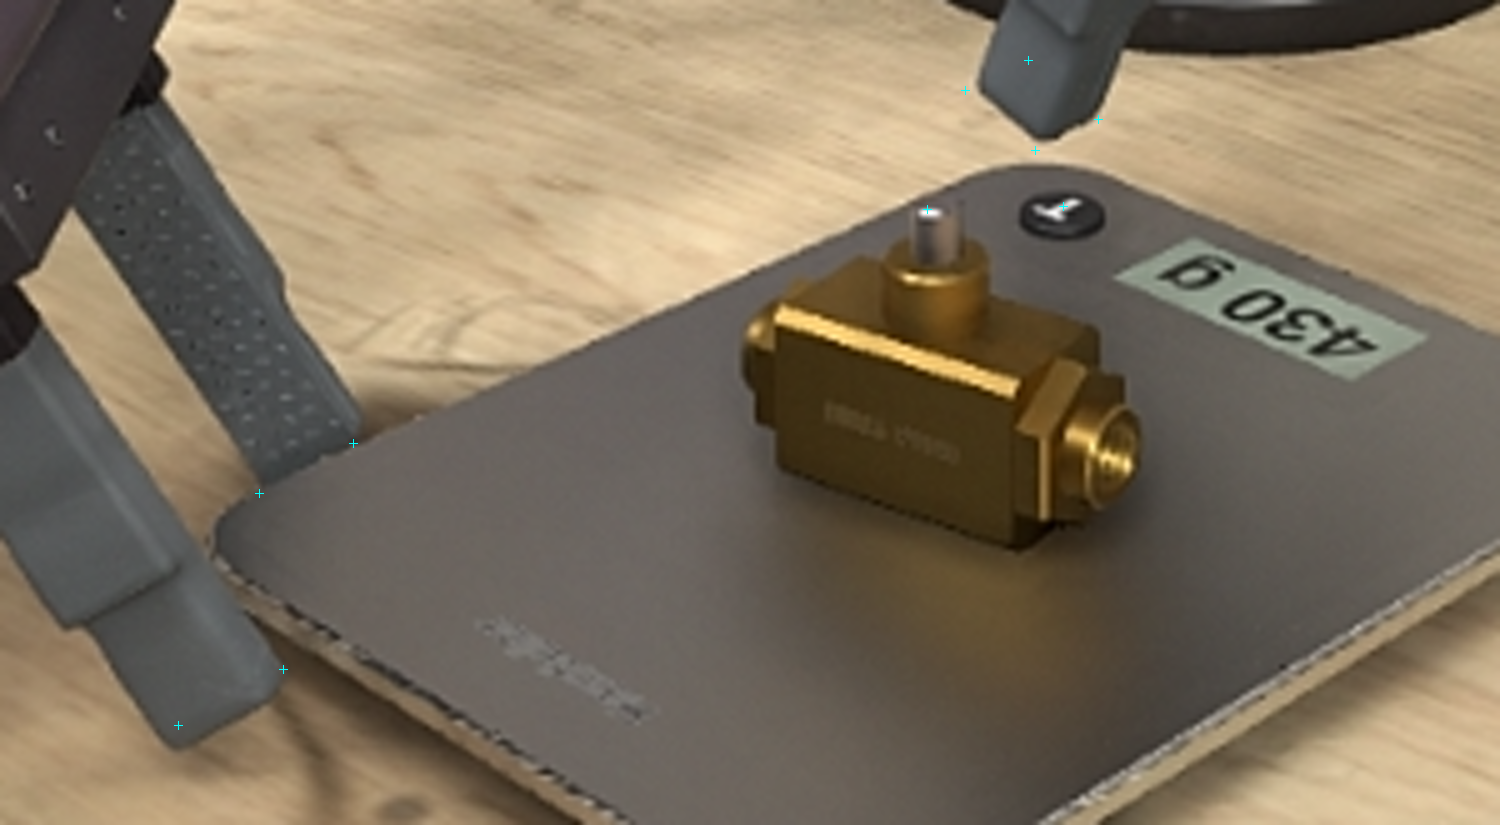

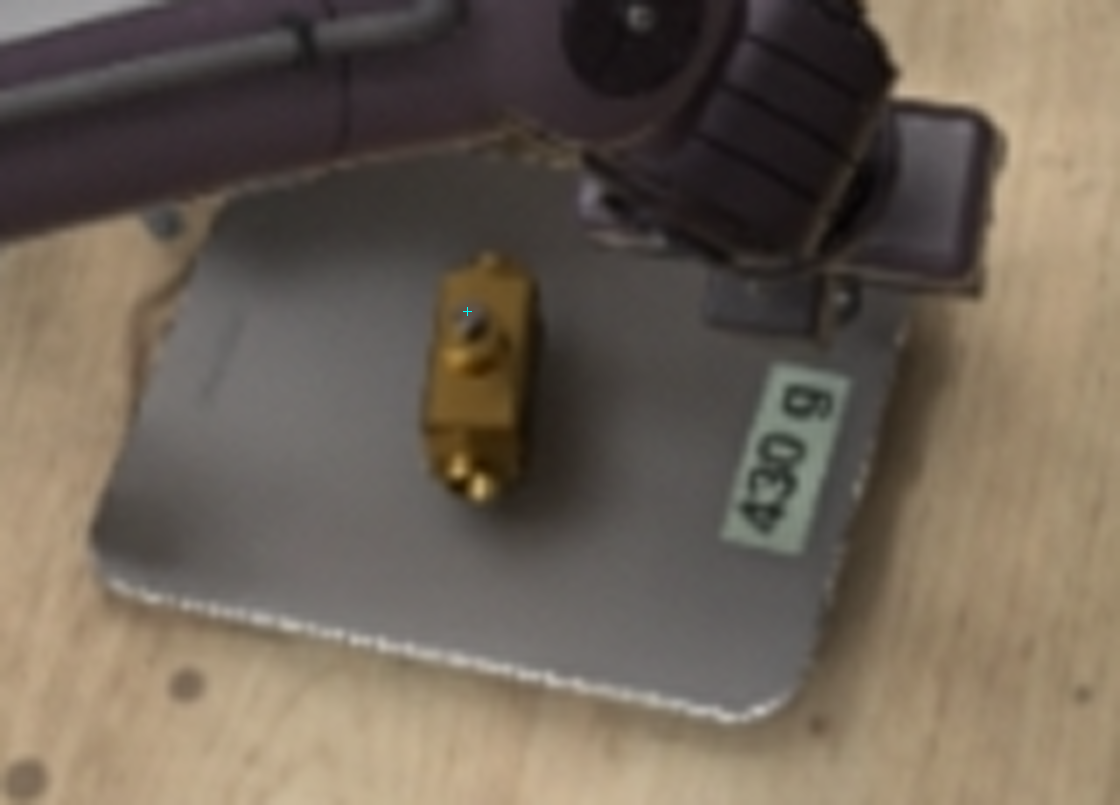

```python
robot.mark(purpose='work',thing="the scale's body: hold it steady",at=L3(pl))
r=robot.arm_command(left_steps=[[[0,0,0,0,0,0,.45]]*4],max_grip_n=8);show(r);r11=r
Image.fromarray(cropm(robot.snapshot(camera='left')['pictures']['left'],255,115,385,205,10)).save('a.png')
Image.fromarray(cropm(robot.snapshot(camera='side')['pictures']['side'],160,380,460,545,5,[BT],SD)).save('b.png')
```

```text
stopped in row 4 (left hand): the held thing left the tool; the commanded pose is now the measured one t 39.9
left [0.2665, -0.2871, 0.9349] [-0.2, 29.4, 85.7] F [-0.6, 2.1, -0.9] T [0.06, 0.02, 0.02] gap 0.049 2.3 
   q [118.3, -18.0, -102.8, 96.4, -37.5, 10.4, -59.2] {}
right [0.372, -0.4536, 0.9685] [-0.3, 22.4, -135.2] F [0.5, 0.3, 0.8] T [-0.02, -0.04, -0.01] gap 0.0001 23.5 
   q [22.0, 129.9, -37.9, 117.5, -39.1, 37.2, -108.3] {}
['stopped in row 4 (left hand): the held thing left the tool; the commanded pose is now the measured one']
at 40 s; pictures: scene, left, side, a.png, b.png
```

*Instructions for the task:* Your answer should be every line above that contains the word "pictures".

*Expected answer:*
Image.fromarray(cropm(robot.snapshot(camera='left')['pictures']['left'],255,115,385,205,10)).save('a.png')
Image.fromarray(cropm(robot.snapshot(camera='side')['pictures']['side'],160,380,460,545,5,[BT],SD)).save('b.png')
at 40 s; pictures: scene, left, side, a.png, b.png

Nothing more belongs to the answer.